New research drawn from hundreds of police stops finds officers are less respectful to black drivers than they are to white drivers. The study was based on almost 200 hours of footage recorded by California officers.
Shocking police body-cam footage of shootings and other violent incidents is the source of outrage but a new study, which looks at hundreds of hours of the footage, finds black people are also treated differently during more mundane interactions with police.
“Routine traffic stops are not only common, they are consequential, each an opportunity to build or erode public trust in the police,” the study’s researchers say in the abstract.
“Indeed, some have argued that racial disparities in perceived treatment during routine encounters help fuel the mistrust of police in the controversial officer-involved shootings that have received such great attention.”
The study, published in the Proceedings of the National Academy of Sciences, looks at 183 hours of body-cam footage taken during 981 routine traffic stops by 245 different Oakland Police Department officers in April 2014.
The data reveals that white people are 57 percent more likely to hear an officer make more respectful utterances, such as an apology for being stopped. Whereas, black people were 61 percent more likely to hear less “respectful” commands, such as “hands on the wheel.”
Officers tended to speak less respectfully to black drivers “even before the driver has had the opportunity to say much at all,” the researchers found, meaning it’s unlikely that the drivers provoked the officers.

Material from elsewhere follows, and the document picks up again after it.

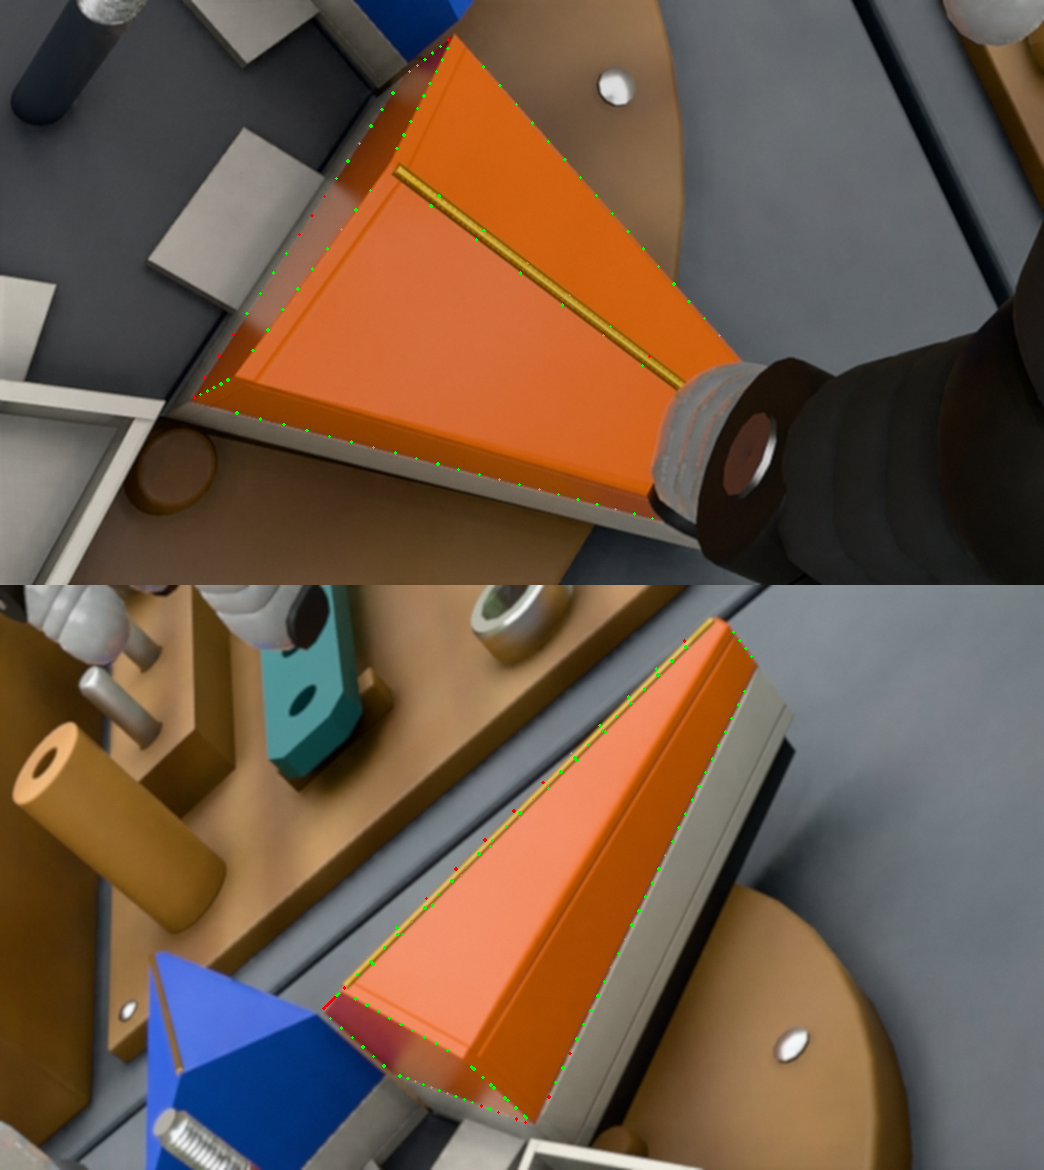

It was also found that the severity of the offense had little effect on the officers’ level of respect.
The racial disparity occurred regardless of the race of the police officers involved.
Lead author of the study, Rob Voigt, from the linguistics department at Stanford University, said it's worth investigating if this different treatment occurs in other communities across the US.
"At the very least this provides evidence for something that communities of color have reported, that this is a real phenomenon,” he said to CNN.
“We have found that police officers’ interactions with blacks tend to be more fraught, not only in terms of disproportionate outcomes (as previous work has shown) but also interpersonally, even when no arrest is made and no use of force occurs,” the researchers concluded.